Prima forma io chiamo quei casi innumerevoli in cui l’una o l’altra
scuola, i Pratici o i Contemplativi s’introducono ad agire, a parlare
isolatamente, separatamente dalla scuola e dal sistema contrario,
così che noi esamineremo successivamente, passando prima in rassegna
tutto ciò che nella Rabbinica Enciclopedia allude agli uomini, ai
fatti, alle dottrine dei _Pratici_, e poi ai fatti e agli uomini che
si dicono _Contemplativi_. Ma quanto più vivo interesse, quanto più
efficacia nella forma seconda! In questa _Pratici_ e _Contemplativi_,
sistema e sistema, dottrina e dottrina più non ti appariscono lontani
e disgiunti; ma con bella e parlante antitesi interloquiscono ambedue
ad un tempo; e fede fanno ad un tempo della loro esistenza, e la
distinzione pongono più chiaramente in rilievo in virtù del contrasto.
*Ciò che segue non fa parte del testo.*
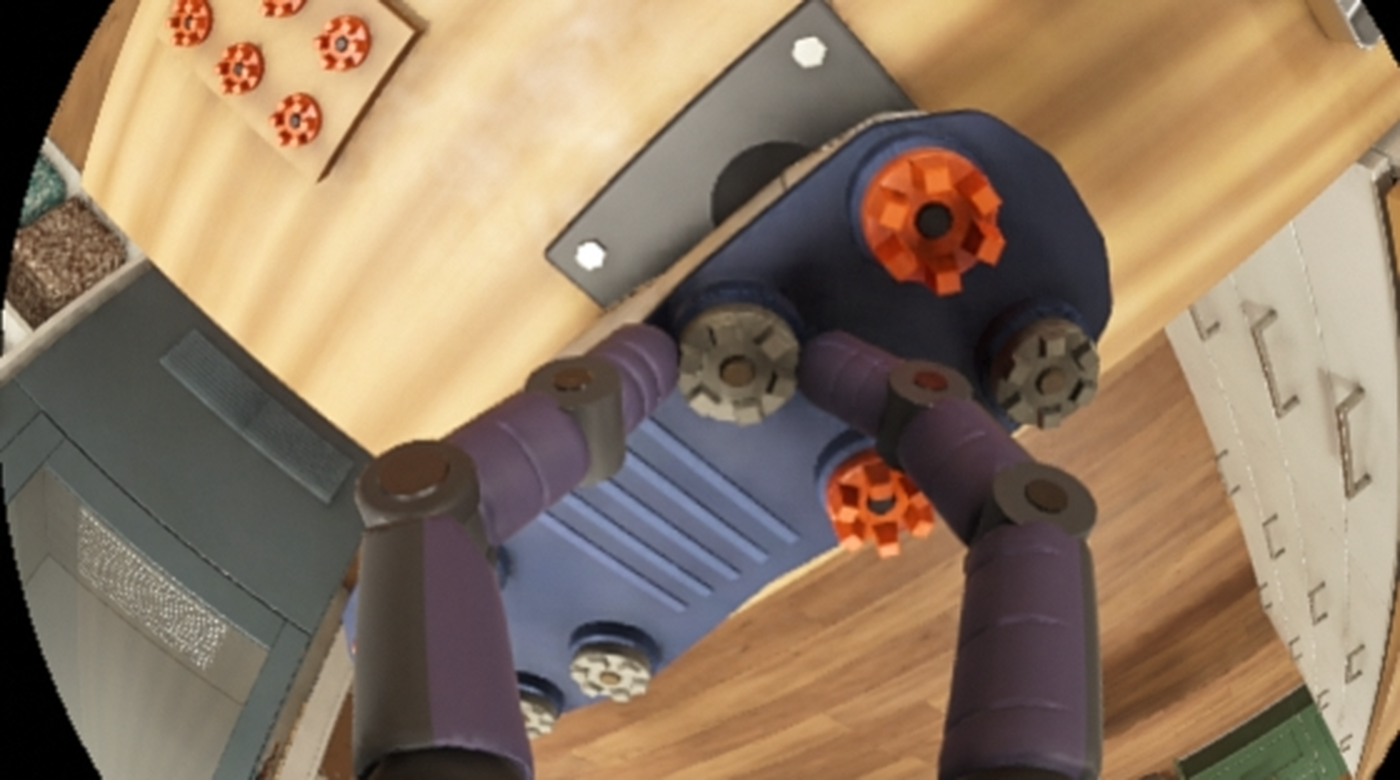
E prima, che nome recano negli scritti Rabbinici le due scuole? Che
nome pei primi i Pratici?Ora il nome di _Iere het, che temono il
peccato_, ora quello più espressivo di _anse maase, gli uomini della
pratica_, i _Pratici_, come udirete dagli esempj. Che nome recano i
Contemplativi?Il nome principalmente di _Hasidim_. Noi dell’uno e
dello altro conosciamo i nomi; dove ora le dottrine, dove i fatti e
dove gli uomini? Dove in primo luogo i Pratici?Eccoli quando predicano
l’insufficienza della sola speculazione; quando vogliono lo studio
delle cose divine congiunto alla pratica dei doveri sociali _iafe
talmud tora im dereherez, im en dereherez en tora_; quando dicono
l’uomo non doversi dalla società sequestrare _leolam tee datho sceladam
meurebat im abiriot_; quando insegnano nessuna virtù tornar gradita
comecchè trascendente; quando dal centro vivificatore si sequestri,
dalla religiosa comunanza, dalla chiesa di Dio; quando levano a
cielo la necessità del lavoro _ghedola melaha scemehabbedet bealea;
ghedolim baale umaniot_ l’amore dell’industria, la fatica del corpo
e i benefici influssi di una vita laboriosa ed attiva alla salute
dell’anima. Dove sono i Contemplativi? Vedeteli nel Talmud in _Sotà_
ove coi più celebri Dottori si lamentan perdute altresì le più rare
virtù, e dove specialmente con _Iose ben Catnuta_ si dice oscurato il
lustro dei Hasidim; vedeteli nel Talmud Gerosolimitano, ove di un’opera
e di un titolo si accenna, che non so come si potrebbe desiderare più
appropriato pel caso nostro; è la menzione di un’opera che il titolo
reca di _Misnat hasidim_, ed in cui tutto ed al sommo c’interessa,
persino una curiosa variante. Interessa una citazione che ivi stesso
è riprodotta dell’opera in questione, e dove in brevi ma espressivi
tratti ti si dipingon le fattezze dei Contemplativi; ove si legge,
p.e.: _se tu per un solo giorno mi abbandoni, io ti abbandonerò per
due_, volendo dire come l’assiduità e la perseveranza sia precipua
somma condizione nei sacri studj; e noi sappiamo qual ritratto ci
abbia Filone lasciato della applicazione istancabile dei Terapeuti
ai cari studj. Dissi persino una variante, e ve lo provo. Io lessi
_Misna hasidim Lettura o tradizione dei Hasidim_ per che così recano
parecchi autorevolissimi testi, per che così par confermato da altri
passi talmudici, come tra poco intenderete, e perchè finalmente,
quando pure si meni buona la diversa lezione, pure il senso rimarrebbe
a parer mio invariato. Ma qual è la seconda lezione? Leggono invero
alcuni testi _Meghillat Setarim_ invece di _Misnat hasidim_. Ma che
vuol dire _Meghillat Setarim_? Vuol dire _il volume dei Misteri_. Io
non so s’è dato afferrare da ora l’attinenza che corre strettissima fra
le due lezioni. Bisognerebbe che precorso aveste in parte il mio dire.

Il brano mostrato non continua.